In 2018, over 150 000 patients were registered on organ waiting lists in Europe. Although 41 000 patients received a transplant, 48 000 new patients were registered on waiting lists that year. This is the equivalent of nearly six new patients on organ waiting lists every hour. Demand for organ transplantation is increasing all over the world, but there are not enough organs available to meet the need. This shortage is now the limiting factor in treating many patients with chronic organ failure and has led to high numbers of patients on waiting lists. But while so many people are desperate for a transplant, a great many organs are wasted. According to the Human Rights Channel, only 10 % of people on the waiting list received an organ, and 18 people on waiting lists died every day across Europe in 2018.

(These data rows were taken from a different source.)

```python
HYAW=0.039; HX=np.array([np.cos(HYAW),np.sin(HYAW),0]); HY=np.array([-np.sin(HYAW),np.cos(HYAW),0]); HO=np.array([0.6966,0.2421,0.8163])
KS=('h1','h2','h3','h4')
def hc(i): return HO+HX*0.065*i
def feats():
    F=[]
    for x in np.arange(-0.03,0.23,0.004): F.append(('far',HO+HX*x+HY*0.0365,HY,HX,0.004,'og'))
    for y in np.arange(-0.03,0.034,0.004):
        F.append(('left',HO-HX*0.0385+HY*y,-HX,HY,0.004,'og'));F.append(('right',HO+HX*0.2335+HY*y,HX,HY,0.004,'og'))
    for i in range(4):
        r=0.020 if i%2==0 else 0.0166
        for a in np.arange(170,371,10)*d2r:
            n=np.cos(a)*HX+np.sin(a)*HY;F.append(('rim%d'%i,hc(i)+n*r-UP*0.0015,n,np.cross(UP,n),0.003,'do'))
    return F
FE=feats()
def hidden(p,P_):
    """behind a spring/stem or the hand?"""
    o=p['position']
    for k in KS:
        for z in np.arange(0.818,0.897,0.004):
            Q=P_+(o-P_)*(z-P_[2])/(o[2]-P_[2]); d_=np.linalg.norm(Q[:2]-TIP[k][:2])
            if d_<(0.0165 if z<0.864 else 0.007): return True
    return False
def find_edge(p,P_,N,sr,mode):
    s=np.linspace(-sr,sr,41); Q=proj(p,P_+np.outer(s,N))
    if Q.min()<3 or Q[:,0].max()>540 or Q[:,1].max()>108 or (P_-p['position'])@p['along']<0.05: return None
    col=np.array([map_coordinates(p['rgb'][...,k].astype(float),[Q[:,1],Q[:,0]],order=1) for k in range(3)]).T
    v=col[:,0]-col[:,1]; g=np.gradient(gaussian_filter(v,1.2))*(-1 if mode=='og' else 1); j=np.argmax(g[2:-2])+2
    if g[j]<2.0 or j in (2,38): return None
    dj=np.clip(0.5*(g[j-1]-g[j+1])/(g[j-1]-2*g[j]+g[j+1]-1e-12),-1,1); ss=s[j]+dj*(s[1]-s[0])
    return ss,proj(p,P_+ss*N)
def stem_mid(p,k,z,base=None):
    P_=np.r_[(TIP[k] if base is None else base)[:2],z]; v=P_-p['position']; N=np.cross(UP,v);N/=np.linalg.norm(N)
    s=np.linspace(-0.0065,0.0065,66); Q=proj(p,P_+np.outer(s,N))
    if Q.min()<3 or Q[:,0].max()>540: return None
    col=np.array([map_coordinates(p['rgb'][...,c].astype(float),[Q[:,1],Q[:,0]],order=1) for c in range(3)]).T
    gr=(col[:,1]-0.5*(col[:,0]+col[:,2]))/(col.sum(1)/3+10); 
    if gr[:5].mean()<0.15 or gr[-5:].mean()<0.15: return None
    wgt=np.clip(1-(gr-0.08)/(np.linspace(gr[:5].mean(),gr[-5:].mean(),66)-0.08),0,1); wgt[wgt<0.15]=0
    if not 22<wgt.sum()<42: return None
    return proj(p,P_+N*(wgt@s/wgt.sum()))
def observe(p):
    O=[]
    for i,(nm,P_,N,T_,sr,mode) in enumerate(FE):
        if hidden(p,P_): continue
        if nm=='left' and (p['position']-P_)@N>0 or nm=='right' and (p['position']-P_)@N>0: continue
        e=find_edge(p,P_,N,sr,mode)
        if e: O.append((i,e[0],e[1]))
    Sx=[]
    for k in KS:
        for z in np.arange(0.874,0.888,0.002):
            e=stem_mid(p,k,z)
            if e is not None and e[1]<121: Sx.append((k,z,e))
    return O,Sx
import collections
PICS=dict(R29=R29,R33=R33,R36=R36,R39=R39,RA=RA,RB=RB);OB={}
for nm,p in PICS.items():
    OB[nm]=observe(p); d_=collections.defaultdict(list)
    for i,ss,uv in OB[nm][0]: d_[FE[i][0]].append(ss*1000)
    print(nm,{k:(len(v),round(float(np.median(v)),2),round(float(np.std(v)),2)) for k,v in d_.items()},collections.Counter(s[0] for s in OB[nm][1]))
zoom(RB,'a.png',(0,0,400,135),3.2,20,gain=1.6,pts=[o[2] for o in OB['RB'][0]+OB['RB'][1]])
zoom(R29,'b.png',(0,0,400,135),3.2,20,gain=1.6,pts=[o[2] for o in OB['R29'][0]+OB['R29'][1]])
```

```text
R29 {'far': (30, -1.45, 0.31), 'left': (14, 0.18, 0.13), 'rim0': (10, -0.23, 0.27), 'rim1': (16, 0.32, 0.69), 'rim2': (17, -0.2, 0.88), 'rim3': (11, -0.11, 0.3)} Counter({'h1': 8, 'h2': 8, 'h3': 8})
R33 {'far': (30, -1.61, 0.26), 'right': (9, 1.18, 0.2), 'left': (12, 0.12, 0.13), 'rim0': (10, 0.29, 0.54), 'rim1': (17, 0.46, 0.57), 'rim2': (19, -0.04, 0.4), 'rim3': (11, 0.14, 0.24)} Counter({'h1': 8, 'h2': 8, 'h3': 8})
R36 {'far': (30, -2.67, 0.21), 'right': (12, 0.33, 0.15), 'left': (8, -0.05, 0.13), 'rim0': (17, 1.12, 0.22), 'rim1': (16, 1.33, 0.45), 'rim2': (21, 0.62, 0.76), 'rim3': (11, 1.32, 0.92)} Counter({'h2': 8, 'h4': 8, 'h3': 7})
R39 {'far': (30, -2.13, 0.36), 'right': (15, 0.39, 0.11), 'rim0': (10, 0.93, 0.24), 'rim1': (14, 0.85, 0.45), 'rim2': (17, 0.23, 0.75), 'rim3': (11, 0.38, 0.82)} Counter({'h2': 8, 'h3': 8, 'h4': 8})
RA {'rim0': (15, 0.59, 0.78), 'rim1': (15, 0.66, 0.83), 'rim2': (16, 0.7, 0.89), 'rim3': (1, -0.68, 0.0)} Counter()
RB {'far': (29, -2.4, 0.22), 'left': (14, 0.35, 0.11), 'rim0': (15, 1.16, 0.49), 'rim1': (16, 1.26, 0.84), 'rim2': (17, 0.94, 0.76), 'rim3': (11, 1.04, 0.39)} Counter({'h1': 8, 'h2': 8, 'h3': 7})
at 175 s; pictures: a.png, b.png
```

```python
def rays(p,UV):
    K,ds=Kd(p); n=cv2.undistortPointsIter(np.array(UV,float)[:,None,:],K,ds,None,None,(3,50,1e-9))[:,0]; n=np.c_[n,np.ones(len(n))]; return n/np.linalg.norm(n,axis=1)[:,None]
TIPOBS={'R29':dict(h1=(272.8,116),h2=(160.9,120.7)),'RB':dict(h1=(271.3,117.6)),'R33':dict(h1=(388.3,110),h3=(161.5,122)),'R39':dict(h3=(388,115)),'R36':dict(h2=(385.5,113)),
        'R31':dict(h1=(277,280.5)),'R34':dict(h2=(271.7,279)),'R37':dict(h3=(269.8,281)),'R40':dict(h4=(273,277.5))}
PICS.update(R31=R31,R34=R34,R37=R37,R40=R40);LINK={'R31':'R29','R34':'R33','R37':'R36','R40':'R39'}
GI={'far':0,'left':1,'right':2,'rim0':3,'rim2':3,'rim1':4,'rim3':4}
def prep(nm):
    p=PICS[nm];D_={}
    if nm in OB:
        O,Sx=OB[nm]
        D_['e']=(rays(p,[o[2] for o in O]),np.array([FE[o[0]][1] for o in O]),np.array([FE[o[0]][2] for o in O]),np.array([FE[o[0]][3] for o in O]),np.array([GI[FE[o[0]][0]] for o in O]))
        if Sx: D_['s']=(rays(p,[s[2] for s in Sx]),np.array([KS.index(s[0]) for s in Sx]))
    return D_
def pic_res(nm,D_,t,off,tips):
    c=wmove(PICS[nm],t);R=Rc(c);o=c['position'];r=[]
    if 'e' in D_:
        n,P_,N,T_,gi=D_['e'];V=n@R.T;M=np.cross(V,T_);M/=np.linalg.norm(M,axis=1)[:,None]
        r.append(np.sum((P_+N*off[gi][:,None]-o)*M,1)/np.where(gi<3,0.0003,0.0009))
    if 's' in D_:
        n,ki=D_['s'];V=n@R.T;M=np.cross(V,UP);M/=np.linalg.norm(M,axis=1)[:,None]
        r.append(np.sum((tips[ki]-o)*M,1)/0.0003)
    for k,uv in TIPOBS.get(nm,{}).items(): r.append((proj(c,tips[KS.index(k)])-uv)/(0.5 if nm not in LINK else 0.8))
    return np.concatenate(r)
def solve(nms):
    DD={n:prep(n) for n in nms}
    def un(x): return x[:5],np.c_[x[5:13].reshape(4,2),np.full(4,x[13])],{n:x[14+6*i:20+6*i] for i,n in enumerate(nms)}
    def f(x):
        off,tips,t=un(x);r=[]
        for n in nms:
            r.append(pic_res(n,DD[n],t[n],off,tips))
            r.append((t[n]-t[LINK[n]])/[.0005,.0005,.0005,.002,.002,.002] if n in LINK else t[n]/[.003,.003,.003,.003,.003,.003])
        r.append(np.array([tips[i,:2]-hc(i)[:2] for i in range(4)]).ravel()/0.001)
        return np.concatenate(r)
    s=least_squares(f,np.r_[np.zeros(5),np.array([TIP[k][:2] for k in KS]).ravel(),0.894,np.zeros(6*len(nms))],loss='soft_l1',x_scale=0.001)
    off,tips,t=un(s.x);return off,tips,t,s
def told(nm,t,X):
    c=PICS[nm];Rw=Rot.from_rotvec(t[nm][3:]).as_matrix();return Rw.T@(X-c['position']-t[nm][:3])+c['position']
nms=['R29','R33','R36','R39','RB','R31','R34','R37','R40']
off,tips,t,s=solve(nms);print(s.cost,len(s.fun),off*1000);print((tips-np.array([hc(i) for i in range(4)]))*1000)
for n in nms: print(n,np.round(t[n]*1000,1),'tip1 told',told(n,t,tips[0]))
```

The challenge of getting organs from donors to recipients

One key problem is the window of opportunity between procurement and implant. Preservation techniques have improved, but the necessity of getting most types of organs from donor to patient within 24 hours means, all too often, time runs out. With the number of donated organs far fewer than needed, the loss of any has devastating consequences. The ELAPHARMA project, hosted by ElaPharma Ltd has come up with a new solution which, in the future, might help to preserve organs for longer. “We have addressed a fundamental challenge in the field of organ transplantation: extending the period during which an organ can be kept alive after its removal, by preventing cellular injury through inhibition of necrotic cell death,” explains Roi Paul Nathan, project coordinator and CEO of ElaPharma Ltd, based in Israel. “The cellular viability of organs flushed with ElaPharma’s innovation is much higher. This equates to better patient outcomes after transplantation,” says Nathan.

Interrupting the pathways that lead to necrosis

The company has been involved in the development of anti-necrosis technology for the last 4 years. Necrosis consists of a cascade of cellular and molecular events that ultimately leads to cell death of major human organs. Nathan explains: “ElaPharma’s unique technology is nothing less than a paradigm shift. Current solutions are working to slow down extracorporeal ischaemic and hypoxic damage. Our novel technology is addressing the cellular necrosis pathway. We target the cellular injury that leads to cell death and organ failure using molecules that inhibit necrosis.” The team has spent 15 years identifying the key proteolytic enzymes involved in the necrosis process. To do so, they used various biochemical approaches, enzymatic assays and siRNA library screening. They found molecules that selectively inhibit the enzyme activation so delaying cell death. The team went on to identify optimal candidates for therapeutic purposes. ElaPharma further checked the active molecules, in in vivo models, for acute myocardial infarction. “Based on the positive results obtained for necrosis inhibition, we have developed new series of molecules and tested them for preservation capabilities using different methods. The most active molecule was chosen for further development of the organ preservation solution.” The project is now pursuing ways in which their process can be used in clinical environments.